How to Dissolve a Business in California

If you are operating a business and decide that you want your company to close, you need to go through some specific legal steps. The exact process of dissolving your business is going to vary depending upon what form your company has taken. Dissolving a sole proprietorship, for example, is much simpler and easier than dissolving a corporation. out of business

An experienced San Diego business lawyer can help you to dissolve a business in California. Your lawyer will make sure that you comply with all legal requirements so you do not face problems down the road as a result of a failure to close your business properly. Contact Sepahi Law Group, APC if you have decided that you are ready to close your company.

The Steps to Dissolve a Business in California

The first step to dissolve a business in California is for the owners to decide they no longer wish to operate the company. A sole proprietor can make this decision on his own. For a partnership, the business may be dissolved by agreement of the partners or if either partner dies or decides to leave the business. For a corporation, a vote of owners or shareholders may be necessary in order to determine that the business should cease operations.

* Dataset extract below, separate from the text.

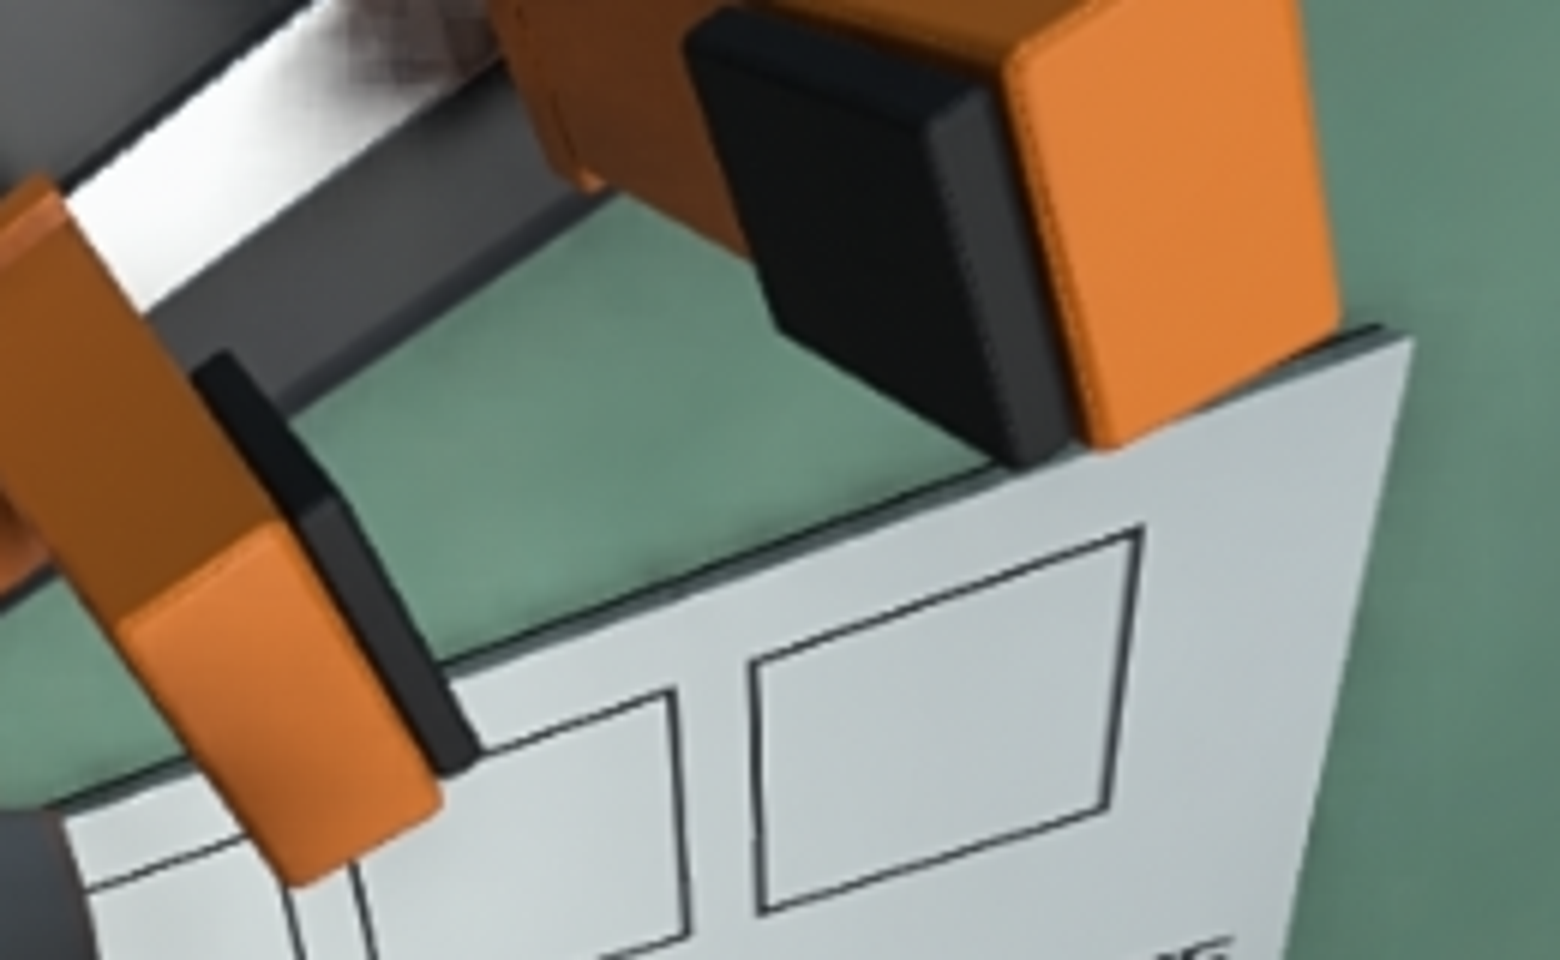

Once the decision has been made to dissolve a business in California, the next step is to take care of your tax obligations. You will need to file any delinquent tax returns that may have gone un-filed in prior years. You will also need to file a current tax return for the year in which you have been operating. You should check the box that is labeled “Final Return” on the tax forms and also write the word “FINAL” at the top of the page. Nonprofit organizations that have 3-year gross receipts averaging $25,000 or less are not required to complete this step unless the nonprofit has non-member income; unrelated business income; or is a private foundation.  When forms are filed, all tax balances including penalties, fees and interest must be paid.

In addition to taking care of the taxes, it is also essential to file forms with the Secretary of State within 12 months of the time when the final tax return is filed. These forms may include dissolution, surrender or cancellation forms depending upon the type of business that is being closed. The website of the Secretary of State ( provides detailed information on the specific forms you need. A San Diego business lawyer can also help you to complete the required paperwork.

Creditors to whom you owe money need to be notified that the business is closing and delinquent balances should be paid from the money and assets that the corporation or company owns. Any money or other assets owned by the corporation may also need to be divided among partners, owners or shareholders as part of the process of winding up the company’s affairs.

The San Diego business lawyers at Sepahi Law Group understand the requirements for shutting down your business and can provide you with assistance at every step as you try to dissolve a business in California. Call today to schedule a consultation and learn more about how we can help you to close your business.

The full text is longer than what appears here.